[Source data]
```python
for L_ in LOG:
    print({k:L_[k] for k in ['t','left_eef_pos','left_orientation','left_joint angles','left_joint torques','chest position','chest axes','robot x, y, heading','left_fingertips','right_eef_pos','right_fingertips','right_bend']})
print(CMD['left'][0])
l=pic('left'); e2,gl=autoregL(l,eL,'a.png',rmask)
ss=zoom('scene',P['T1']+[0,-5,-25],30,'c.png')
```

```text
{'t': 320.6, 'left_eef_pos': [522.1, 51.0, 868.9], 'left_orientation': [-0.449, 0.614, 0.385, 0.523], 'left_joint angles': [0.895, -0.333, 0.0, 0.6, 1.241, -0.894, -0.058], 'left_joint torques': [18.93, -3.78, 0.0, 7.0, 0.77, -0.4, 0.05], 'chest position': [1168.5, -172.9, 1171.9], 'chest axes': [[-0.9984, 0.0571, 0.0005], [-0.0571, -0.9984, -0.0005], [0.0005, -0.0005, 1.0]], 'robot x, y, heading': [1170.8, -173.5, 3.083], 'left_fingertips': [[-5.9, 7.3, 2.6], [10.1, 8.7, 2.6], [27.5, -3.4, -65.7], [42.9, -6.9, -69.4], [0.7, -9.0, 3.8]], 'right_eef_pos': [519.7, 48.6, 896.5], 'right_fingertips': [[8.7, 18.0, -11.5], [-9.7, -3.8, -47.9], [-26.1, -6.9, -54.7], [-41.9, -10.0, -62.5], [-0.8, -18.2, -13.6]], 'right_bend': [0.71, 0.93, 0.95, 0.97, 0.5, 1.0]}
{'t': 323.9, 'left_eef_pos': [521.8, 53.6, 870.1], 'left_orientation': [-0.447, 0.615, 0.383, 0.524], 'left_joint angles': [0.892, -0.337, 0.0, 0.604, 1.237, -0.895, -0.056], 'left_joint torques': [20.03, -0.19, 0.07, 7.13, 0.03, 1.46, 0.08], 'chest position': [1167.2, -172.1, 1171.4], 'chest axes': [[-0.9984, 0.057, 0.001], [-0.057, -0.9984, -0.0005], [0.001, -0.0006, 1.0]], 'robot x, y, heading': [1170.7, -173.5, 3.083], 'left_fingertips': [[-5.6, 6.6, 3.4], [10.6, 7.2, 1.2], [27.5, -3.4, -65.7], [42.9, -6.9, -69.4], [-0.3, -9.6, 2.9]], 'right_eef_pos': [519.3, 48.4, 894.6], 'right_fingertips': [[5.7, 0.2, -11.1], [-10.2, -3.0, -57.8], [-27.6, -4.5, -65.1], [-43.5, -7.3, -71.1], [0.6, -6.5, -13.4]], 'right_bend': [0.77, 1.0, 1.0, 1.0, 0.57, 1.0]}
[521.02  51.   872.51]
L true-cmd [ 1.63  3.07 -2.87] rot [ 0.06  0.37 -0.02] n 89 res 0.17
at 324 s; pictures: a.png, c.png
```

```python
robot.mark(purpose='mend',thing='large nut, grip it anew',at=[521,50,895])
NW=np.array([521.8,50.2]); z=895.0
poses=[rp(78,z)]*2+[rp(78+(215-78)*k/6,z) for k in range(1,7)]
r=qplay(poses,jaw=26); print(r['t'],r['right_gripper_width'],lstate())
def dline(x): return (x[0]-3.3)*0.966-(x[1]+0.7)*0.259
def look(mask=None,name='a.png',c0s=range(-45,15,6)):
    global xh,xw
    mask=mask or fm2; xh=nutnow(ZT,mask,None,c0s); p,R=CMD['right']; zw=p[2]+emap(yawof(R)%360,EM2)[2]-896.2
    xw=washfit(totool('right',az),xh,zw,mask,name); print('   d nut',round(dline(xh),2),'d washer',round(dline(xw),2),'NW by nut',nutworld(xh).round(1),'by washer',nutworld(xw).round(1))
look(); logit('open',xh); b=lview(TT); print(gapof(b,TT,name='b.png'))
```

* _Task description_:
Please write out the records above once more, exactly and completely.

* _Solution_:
```python
for L_ in LOG:
    print({k:L_[k] for k in ['t','left_eef_pos','left_orientation','left_joint angles','left_joint torques','chest position','chest axes','robot x, y, heading','left_fingertips','right_eef_pos','right_fingertips','right_bend']})
print(CMD['left'][0])
l=pic('left'); e2,gl=autoregL(l,eL,'a.png',rmask)
ss=zoom('scene',P['T1']+[0,-5,-25],30,'c.png')
```

```text
{'t': 320.6, 'left_eef_pos': [522.1, 51.0, 868.9], 'left_orientation': [-0.449, 0.614, 0.385, 0.523], 'left_joint angles': [0.895, -0.333, 0.0, 0.6, 1.241, -0.894, -0.058], 'left_joint torques': [18.93, -3.78, 0.0, 7.0, 0.77, -0.4, 0.05], 'chest position': [1168.5, -172.9, 1171.9], 'chest axes': [[-0.9984, 0.0571, 0.0005], [-0.0571, -0.9984, -0.0005], [0.0005, -0.0005, 1.0]], 'robot x, y, heading': [1170.8, -173.5, 3.083], 'left_fingertips': [[-5.9, 7.3, 2.6], [10.1, 8.7, 2.6], [27.5, -3.4, -65.7], [42.9, -6.9, -69.4], [0.7, -9.0, 3.8]], 'right_eef_pos': [519.7, 48.6, 896.5], 'right_fingertips': [[8.7, 18.0, -11.5], [-9.7, -3.8, -47.9], [-26.1, -6.9, -54.7], [-41.9, -10.0, -62.5], [-0.8, -18.2, -13.6]], 'right_bend': [0.71, 0.93, 0.95, 0.97, 0.5, 1.0]}
{'t': 323.9, 'left_eef_pos': [521.8, 53.6, 870.1], 'left_orientation': [-0.447, 0.615, 0.383, 0.524], 'left_joint angles': [0.892, -0.337, 0.0, 0.604, 1.237, -0.895, -0.056], 'left_joint torques': [20.03, -0.19, 0.07, 7.13, 0.03, 1.46, 0.08], 'chest position': [1167.2, -172.1, 1171.4], 'chest axes': [[-0.9984, 0.057, 0.001], [-0.057, -0.9984, -0.0005], [0.001, -0.0006, 1.0]], 'robot x, y, heading': [1170.7, -173.5, 3.083], 'left_fingertips': [[-5.6, 6.6, 3.4], [10.6, 7.2, 1.2], [27.5, -3.4, -65.7], [42.9, -6.9, -69.4], [-0.3, -9.6, 2.9]], 'right_eef_pos': [519.3, 48.4, 894.6], 'right_fingertips': [[5.7, 0.2, -11.1], [-10.2, -3.0, -57.8], [-27.6, -4.5, -65.1], [-43.5, -7.3, -71.1], [0.6, -6.5, -13.4]], 'right_bend': [0.77, 1.0, 1.0, 1.0, 0.57, 1.0]}
[521.02  51.   872.51]
L true-cmd [ 1.63  3.07 -2.87] rot [ 0.06  0.37 -0.02] n 89 res 0.17
at 324 s; pictures: a.png, c.png
```

```python
robot.mark(purpose='mend',thing='large nut, grip it anew',at=[521,50,895])
NW=np.array([521.8,50.2]); z=895.0
poses=[rp(78,z)]*2+[rp(78+(215-78)*k/6,z) for k in range(1,7)]
r=qplay(poses,jaw=26); print(r['t'],r['right_gripper_width'],lstate())
def dline(x): return (x[0]-3.3)*0.966-(x[1]+0.7)*0.259
def look(mask=None,name='a.png',c0s=range(-45,15,6)):
    global xh,xw
    mask=mask or fm2; xh=nutnow(ZT,mask,None,c0s); p,R=CMD['right']; zw=p[2]+emap(yawof(R)%360,EM2)[2]-896.2
    xw=washfit(totool('right',az),xh,zw,mask,name); print('   d nut',round(dline(xh),2),'d washer',round(dline(xw),2),'NW by nut',nutworld(xh).round(1),'by washer',nutworld(xw).round(1))
look(); logit('open',xh); b=lview(TT); print(gapof(b,TT,name='b.png'))
```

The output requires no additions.